A mãe de Tofu acrescenta que se deixassem correr o recurso e o Tribunal da Relação confirmasse a sentença da primeira instância ainda poderia haver outro recurso para o Supremo Tribunal, Tribunal Constitucional e Tribunal Europeu, arrastando ainda mais o processo.
Recorde-se que houve uma sentença proferida em 2017 em que o juiz condenou a companhia de seguros da empresa de camionagem a pagar uma indemnização de mais de um milhão de euros mas a família residente em Alpiarça nunca chegou a ver um cêntimo a que tinha direito. O processo de recurso esteve parado durante vários anos no Tribunal de Évora à espera que o Tribunal do Cartaxo decidisse se a seguradora do carro em que Gonçalo seguia também tinha direito a ser indemnizada. Situação que chega agora ao fim com o acordo entre as partes.
A família esperou durante mais de nove anos para que se fizesse justiça pelo acidente que deixou o jovem, na altura com 20 anos, paraplégico e preso a uma cadeira de rodas. Em Novembro do ano passado, em conversa com O MIRANTE, os pais de Tofu não escondiam o desespero por não verem o processo encerrado e os apoios chegarem. “Tudo o que nos poderia acontecer de mau neste processo aconteceu. Durante quatro ou cinco anos conseguimos aguentar as despesas mas neste momento já não”, admitiam na altura.
Actualmente os pais de Gonçalo só têm capacidade para pagar três sessões de fisioterapia por semana e já não conseguem pagar terapia da fala. Óscar Neves reformou-se para poder acompanhar o filho e Sandra Martins trabalha apenas de manhã para estar disponível à tarde. São eles que vão exercitando o filho para que não perca massa muscular.

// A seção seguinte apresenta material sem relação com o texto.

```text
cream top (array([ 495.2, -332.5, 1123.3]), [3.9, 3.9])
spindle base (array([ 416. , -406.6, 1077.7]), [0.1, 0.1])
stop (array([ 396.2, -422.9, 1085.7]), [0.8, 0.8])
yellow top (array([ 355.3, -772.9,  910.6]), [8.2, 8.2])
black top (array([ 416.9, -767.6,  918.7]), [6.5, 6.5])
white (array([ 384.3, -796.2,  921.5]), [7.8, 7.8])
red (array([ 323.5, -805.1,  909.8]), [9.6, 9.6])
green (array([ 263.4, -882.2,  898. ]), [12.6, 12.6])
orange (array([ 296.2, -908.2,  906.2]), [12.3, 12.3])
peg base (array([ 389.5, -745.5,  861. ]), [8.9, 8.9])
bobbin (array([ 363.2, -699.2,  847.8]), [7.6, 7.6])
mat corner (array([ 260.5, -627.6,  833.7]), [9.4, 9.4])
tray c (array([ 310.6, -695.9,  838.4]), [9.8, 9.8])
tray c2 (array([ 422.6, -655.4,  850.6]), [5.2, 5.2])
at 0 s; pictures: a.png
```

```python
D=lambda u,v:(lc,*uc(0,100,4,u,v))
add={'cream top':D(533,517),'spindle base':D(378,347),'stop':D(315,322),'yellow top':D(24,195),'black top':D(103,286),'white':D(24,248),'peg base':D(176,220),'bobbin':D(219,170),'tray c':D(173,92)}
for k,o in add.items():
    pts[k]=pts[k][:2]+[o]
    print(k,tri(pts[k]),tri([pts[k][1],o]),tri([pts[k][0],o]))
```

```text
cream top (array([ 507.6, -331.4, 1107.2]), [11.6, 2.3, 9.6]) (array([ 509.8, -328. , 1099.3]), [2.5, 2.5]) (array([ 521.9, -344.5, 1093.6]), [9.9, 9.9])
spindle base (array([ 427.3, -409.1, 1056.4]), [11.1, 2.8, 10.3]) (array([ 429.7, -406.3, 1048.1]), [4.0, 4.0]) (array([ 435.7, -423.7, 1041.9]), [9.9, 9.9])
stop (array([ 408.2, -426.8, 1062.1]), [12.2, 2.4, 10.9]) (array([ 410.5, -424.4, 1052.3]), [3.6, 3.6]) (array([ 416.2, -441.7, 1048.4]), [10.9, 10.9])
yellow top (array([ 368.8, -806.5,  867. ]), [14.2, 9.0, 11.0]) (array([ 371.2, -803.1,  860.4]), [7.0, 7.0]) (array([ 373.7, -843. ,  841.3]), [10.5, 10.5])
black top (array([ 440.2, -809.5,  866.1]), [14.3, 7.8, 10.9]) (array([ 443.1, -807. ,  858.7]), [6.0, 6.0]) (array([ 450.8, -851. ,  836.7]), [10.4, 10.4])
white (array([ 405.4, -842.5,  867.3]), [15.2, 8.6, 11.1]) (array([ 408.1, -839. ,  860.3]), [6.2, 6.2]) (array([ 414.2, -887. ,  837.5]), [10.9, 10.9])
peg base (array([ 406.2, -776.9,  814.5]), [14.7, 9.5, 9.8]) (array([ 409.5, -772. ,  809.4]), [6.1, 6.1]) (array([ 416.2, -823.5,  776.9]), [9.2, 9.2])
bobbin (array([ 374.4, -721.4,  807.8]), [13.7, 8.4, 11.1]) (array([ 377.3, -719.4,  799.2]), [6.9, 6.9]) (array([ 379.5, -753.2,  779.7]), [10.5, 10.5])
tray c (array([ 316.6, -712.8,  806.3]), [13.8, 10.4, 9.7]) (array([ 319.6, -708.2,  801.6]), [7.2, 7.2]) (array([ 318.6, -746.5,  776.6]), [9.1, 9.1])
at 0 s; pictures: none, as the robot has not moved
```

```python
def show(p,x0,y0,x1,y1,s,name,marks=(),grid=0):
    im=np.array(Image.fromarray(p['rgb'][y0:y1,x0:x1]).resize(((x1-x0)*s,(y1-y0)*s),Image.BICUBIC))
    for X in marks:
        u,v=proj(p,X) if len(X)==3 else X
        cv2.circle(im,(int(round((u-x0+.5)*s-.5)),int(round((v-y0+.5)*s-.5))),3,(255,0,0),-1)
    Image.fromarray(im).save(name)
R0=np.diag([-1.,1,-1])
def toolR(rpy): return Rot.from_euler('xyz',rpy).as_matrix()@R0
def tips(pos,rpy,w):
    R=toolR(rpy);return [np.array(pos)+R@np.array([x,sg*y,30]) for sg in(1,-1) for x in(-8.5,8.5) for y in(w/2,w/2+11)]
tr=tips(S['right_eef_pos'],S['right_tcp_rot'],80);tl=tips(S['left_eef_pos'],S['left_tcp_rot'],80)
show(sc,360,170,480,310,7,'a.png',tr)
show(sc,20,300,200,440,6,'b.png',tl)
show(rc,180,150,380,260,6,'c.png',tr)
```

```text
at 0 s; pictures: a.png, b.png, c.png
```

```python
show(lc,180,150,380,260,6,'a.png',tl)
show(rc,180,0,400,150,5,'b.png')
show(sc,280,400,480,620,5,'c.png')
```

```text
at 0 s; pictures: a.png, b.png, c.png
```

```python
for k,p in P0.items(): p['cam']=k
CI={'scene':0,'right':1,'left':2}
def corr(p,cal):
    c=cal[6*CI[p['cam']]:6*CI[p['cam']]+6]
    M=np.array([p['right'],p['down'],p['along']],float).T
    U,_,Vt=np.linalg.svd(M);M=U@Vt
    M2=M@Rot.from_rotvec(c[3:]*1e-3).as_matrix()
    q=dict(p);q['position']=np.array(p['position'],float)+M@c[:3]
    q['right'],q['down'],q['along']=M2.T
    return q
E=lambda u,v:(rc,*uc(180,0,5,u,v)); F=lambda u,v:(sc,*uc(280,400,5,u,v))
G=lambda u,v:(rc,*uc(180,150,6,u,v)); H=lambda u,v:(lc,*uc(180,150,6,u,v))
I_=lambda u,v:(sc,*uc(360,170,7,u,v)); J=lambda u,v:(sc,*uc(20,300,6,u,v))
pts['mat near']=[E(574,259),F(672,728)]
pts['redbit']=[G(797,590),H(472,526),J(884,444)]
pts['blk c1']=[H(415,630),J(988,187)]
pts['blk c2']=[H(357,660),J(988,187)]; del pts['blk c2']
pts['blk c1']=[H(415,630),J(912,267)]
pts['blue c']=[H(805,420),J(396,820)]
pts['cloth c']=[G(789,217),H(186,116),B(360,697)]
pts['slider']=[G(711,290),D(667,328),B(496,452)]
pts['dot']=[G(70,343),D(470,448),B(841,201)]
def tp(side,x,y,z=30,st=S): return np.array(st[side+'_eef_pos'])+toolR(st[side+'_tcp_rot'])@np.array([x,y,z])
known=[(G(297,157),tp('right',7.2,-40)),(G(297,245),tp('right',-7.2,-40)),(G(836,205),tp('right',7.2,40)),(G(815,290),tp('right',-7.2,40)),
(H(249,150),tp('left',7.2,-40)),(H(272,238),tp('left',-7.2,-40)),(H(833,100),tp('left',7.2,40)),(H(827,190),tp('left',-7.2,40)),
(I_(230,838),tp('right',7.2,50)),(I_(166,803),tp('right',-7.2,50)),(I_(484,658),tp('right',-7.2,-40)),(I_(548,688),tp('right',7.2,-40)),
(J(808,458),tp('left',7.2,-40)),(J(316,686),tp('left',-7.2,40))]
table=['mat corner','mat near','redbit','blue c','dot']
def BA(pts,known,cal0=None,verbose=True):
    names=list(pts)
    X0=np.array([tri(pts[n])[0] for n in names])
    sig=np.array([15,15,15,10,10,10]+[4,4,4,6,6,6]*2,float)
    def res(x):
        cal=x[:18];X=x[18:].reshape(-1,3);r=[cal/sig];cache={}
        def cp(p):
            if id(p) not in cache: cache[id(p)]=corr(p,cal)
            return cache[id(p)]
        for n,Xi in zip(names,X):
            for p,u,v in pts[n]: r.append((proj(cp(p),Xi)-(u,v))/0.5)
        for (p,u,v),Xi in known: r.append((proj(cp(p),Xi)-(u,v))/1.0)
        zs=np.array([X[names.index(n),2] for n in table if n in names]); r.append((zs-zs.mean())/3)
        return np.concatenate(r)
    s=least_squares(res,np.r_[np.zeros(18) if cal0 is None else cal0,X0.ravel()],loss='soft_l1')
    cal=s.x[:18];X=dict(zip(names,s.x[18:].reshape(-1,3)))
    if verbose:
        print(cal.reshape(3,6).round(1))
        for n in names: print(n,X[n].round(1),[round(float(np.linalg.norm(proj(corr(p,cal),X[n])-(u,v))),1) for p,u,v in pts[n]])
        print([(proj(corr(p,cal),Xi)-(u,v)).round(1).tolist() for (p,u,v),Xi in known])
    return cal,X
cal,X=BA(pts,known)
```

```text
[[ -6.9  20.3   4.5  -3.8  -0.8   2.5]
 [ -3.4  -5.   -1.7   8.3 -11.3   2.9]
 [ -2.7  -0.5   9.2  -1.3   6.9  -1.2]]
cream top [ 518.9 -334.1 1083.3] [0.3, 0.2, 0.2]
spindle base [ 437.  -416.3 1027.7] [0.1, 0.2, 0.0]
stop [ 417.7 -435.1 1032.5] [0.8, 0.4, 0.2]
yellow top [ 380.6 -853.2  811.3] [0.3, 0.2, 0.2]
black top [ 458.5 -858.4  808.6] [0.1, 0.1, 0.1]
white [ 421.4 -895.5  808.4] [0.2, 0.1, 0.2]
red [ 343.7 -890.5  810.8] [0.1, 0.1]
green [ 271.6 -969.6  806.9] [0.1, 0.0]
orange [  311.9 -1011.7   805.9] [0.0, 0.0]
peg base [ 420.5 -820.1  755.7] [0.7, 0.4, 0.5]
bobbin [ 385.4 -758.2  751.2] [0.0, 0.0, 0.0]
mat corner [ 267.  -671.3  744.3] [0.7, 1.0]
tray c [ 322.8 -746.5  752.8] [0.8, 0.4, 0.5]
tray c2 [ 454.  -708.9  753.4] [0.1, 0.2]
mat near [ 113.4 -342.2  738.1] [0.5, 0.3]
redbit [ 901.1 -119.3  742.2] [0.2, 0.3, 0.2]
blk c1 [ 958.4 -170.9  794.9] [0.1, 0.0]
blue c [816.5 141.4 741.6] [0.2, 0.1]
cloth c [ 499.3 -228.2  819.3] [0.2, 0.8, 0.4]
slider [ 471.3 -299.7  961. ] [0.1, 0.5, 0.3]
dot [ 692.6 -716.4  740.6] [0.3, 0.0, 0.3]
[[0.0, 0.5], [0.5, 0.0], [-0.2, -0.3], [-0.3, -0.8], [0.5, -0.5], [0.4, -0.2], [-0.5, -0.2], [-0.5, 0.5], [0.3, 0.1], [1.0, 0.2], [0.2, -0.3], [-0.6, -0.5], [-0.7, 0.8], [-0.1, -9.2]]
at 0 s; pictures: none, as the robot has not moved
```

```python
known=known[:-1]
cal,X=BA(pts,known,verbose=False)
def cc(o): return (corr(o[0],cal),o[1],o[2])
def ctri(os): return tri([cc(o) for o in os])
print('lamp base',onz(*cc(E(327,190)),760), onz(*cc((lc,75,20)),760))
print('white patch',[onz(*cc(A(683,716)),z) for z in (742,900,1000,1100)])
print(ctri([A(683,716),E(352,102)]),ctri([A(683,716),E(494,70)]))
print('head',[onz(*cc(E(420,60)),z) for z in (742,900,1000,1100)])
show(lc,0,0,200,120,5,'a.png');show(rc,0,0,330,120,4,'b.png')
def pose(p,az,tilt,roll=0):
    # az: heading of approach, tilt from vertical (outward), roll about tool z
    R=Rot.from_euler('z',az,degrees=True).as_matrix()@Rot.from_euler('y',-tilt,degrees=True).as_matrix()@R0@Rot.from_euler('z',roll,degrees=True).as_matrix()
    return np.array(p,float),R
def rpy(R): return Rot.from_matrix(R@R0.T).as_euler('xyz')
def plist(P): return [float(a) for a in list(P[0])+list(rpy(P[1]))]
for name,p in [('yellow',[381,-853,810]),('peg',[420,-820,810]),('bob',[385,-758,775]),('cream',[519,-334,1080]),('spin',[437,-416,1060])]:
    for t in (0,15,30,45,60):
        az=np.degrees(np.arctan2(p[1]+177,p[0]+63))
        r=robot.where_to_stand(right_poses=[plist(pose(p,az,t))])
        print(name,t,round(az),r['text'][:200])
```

Tofu sonhava com carreira militar
Gonçalo Neves, actualmente com 30 anos, sofreu em Setembro de 2011 um grave acidente de automóvel, tendo ficado em estado vegetativo devido a um traumatismo crânio-encefálico. Os pais nunca desistiram de recuperar o filho e procuraram respostas clínicas em Portugal e em Espanha. O jovem esteve cerca de três anos numa clínica em Santiago de Compostela, tendo apresentado algumas evoluções. Tiveram que regressar a Alpiarça quando as poupanças acabaram.
Tofu era militar voluntário desde Abril de 2011 e queria entrar para a Academia Militar. No final de Agosto de 2011 foi passar uns dias a casa. Na noite do acidente resolveu ir com um amigo ao Cartaxo mas no regresso, cerca da uma da madrugada, na Estrada Nacional 3, na zona de Vila Chã de Ourique, tiveram um acidente de automóvel que envolveu um camião. O amigo partiu apenas um dedo tendo o embate com o veículo pesado sido todo do lado de Gonçalo Neves, que conduzia a viatura.
À margem
Em lutas desiguais não há resultados justos
O caso da família de Tofu é exemplar no que toca à insensibilidade que os poderes públicos têm perante situações em que a solidariedade e o conforto do Estado mais eram necessários e pertinentes. Todos sabemos que quem tem bons advogados pode levar os casos a arrastarem-se em tribunal até às calendas. Aliás, exemplos desses não faltam neste país. Pena é que a resposta operacional dos vários sectores da administração pública não seja igual à que existe na cobrança de impostos. Neste caso, tratava-se à partida de uma luta desigual. E em lutas desiguais é difícil haver um resultado justo porque a parte mais fraca acaba quase sempre por ceder, vencida pelo cansaço, pela descrença ou pela falta de recursos.